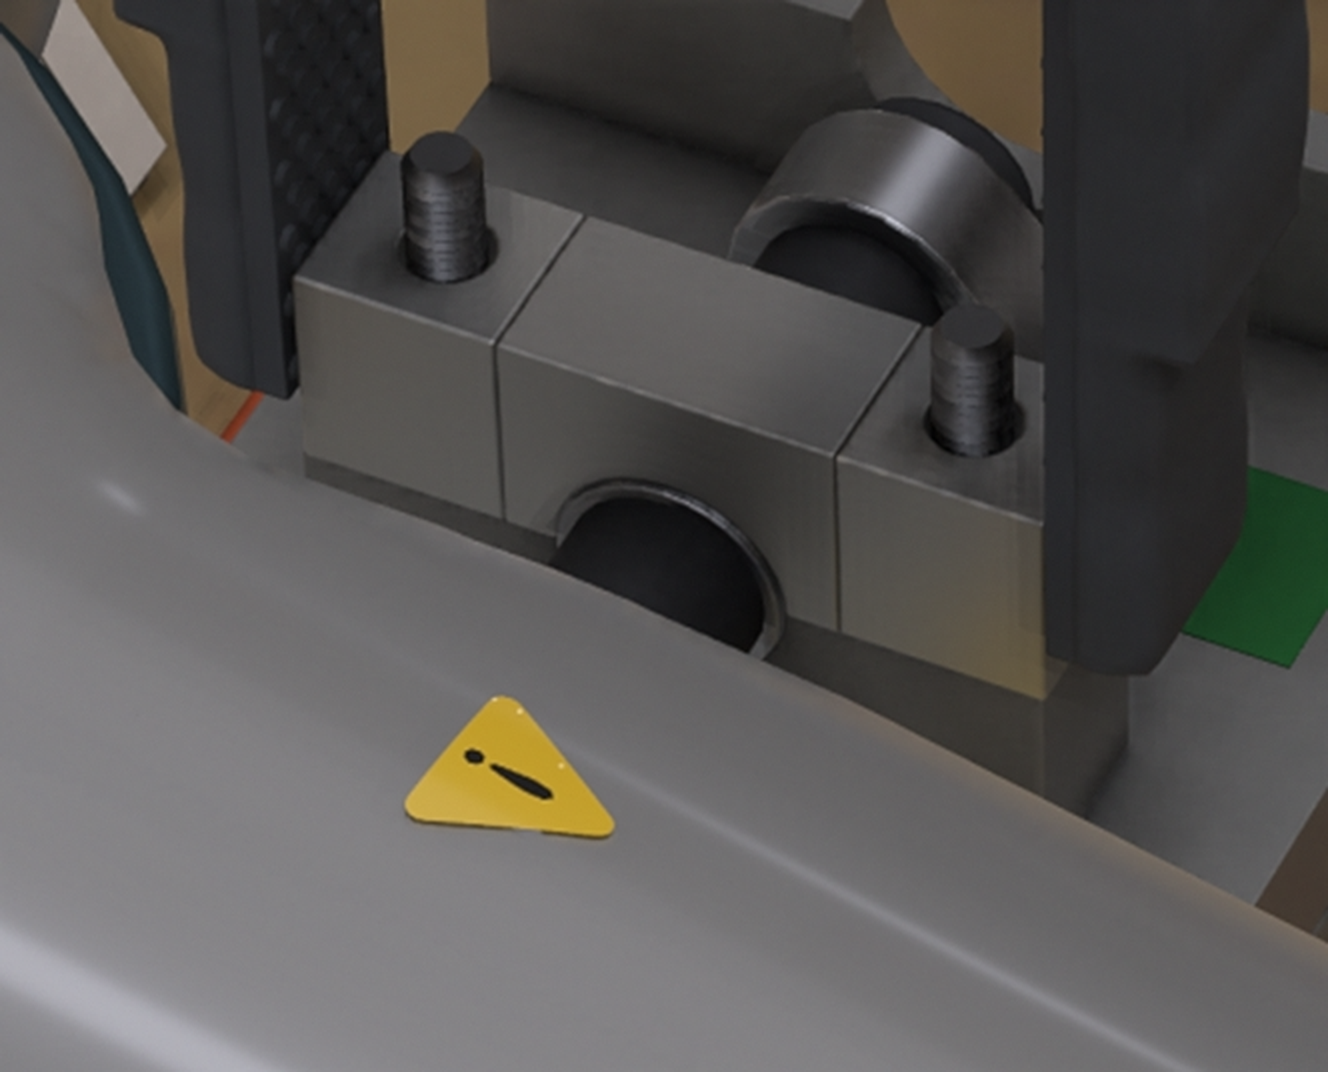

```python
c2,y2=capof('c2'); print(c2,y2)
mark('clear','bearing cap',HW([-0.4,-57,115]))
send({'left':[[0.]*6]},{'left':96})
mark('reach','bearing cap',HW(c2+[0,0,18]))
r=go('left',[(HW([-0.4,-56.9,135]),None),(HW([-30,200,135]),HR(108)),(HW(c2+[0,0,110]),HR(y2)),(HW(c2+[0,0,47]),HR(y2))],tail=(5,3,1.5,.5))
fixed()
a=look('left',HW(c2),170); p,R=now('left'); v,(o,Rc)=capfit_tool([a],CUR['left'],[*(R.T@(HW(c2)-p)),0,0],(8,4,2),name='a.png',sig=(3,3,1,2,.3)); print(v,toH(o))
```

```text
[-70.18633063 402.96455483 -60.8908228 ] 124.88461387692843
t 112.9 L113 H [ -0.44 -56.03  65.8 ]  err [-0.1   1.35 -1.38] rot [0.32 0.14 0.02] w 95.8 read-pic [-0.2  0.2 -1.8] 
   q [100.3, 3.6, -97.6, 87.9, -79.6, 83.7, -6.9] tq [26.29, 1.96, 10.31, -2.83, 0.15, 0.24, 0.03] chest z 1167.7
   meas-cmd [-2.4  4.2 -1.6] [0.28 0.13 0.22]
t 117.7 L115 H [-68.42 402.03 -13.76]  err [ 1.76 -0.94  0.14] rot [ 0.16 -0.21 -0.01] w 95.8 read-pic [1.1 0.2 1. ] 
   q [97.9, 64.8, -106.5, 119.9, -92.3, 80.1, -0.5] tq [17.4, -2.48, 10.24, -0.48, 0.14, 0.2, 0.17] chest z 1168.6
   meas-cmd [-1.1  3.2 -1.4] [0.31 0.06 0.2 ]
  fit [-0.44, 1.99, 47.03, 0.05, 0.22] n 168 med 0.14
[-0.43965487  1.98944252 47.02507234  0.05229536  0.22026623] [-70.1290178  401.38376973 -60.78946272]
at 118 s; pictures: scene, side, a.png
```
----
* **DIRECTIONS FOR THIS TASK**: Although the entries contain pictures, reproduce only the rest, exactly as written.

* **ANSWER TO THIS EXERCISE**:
```python
c2,y2=capof('c2'); print(c2,y2)
mark('clear','bearing cap',HW([-0.4,-57,115]))
send({'left':[[0.]*6]},{'left':96})
mark('reach','bearing cap',HW(c2+[0,0,18]))
r=go('left',[(HW([-0.4,-56.9,135]),None),(HW([-30,200,135]),HR(108)),(HW(c2+[0,0,110]),HR(y2)),(HW(c2+[0,0,47]),HR(y2))],tail=(5,3,1.5,.5))
fixed()
a=look('left',HW(c2),170); p,R=now('left'); v,(o,Rc)=capfit_tool([a],CUR['left'],[*(R.T@(HW(c2)-p)),0,0],(8,4,2),name='a.png',sig=(3,3,1,2,.3)); print(v,toH(o))
```

```text
[-70.18633063 402.96455483 -60.8908228 ] 124.88461387692843
t 112.9 L113 H [ -0.44 -56.03  65.8 ]  err [-0.1   1.35 -1.38] rot [0.32 0.14 0.02] w 95.8 read-pic [-0.2  0.2 -1.8] 
   q [100.3, 3.6, -97.6, 87.9, -79.6, 83.7, -6.9] tq [26.29, 1.96, 10.31, -2.83, 0.15, 0.24, 0.03] chest z 1167.7
   meas-cmd [-2.4  4.2 -1.6] [0.28 0.13 0.22]
t 117.7 L115 H [-68.42 402.03 -13.76]  err [ 1.76 -0.94  0.14] rot [ 0.16 -0.21 -0.01] w 95.8 read-pic [1.1 0.2 1. ] 
   q [97.9, 64.8, -106.5, 119.9, -92.3, 80.1, -0.5] tq [17.4, -2.48, 10.24, -0.48, 0.14, 0.2, 0.17] chest z 1168.6
   meas-cmd [-1.1  3.2 -1.4] [0.31 0.06 0.2 ]
  fit [-0.44, 1.99, 47.03, 0.05, 0.22] n 168 med 0.14
[-0.43965487  1.98944252 47.02507234  0.05229536  0.22026623] [-70.1290178  401.38376973 -60.78946272]
at 118 s; pictures: scene, side, a.png
```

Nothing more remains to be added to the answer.